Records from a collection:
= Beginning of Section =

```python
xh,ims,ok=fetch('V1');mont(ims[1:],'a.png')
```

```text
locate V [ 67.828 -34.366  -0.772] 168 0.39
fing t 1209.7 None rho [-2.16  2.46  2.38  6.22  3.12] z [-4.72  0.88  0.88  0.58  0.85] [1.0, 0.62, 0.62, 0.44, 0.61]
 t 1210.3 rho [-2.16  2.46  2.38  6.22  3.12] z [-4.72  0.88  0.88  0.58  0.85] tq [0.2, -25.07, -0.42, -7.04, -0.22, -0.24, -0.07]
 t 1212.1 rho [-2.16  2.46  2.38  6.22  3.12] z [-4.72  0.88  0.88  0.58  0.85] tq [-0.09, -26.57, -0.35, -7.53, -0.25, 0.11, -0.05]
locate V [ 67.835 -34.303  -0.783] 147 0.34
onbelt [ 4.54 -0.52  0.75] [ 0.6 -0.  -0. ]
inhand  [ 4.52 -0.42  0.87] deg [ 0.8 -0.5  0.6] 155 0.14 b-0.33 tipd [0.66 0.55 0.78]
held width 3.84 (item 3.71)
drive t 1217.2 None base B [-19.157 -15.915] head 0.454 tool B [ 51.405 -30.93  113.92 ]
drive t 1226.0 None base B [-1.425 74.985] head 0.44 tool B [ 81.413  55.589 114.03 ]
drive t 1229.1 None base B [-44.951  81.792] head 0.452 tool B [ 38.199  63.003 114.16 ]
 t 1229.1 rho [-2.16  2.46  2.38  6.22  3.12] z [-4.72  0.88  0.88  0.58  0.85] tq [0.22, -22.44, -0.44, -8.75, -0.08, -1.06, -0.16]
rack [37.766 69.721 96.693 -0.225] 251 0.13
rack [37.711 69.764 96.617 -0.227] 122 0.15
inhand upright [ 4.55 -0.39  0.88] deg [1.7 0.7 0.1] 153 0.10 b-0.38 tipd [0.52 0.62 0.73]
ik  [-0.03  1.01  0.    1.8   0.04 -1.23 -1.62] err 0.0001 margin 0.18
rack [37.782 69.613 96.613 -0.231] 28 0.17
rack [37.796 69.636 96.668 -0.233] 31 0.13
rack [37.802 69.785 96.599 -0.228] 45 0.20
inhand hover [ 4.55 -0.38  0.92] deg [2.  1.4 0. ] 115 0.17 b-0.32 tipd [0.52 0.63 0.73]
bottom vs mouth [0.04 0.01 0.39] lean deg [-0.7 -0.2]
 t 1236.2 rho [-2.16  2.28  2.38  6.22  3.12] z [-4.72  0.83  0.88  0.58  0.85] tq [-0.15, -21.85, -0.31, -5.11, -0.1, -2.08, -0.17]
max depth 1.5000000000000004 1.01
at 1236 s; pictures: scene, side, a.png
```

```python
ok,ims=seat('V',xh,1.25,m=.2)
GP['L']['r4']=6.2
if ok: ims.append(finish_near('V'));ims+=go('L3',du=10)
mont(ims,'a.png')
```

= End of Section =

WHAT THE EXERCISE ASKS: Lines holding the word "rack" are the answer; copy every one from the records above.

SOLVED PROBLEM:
rack [37.766 69.721 96.693 -0.225] 251 0.13
rack [37.711 69.764 96.617 -0.227] 122 0.15
rack [37.782 69.613 96.613 -0.231] 28 0.17
rack [37.796 69.636 96.668 -0.233] 31 0.13
rack [37.802 69.785 96.599 -0.228] 45 0.20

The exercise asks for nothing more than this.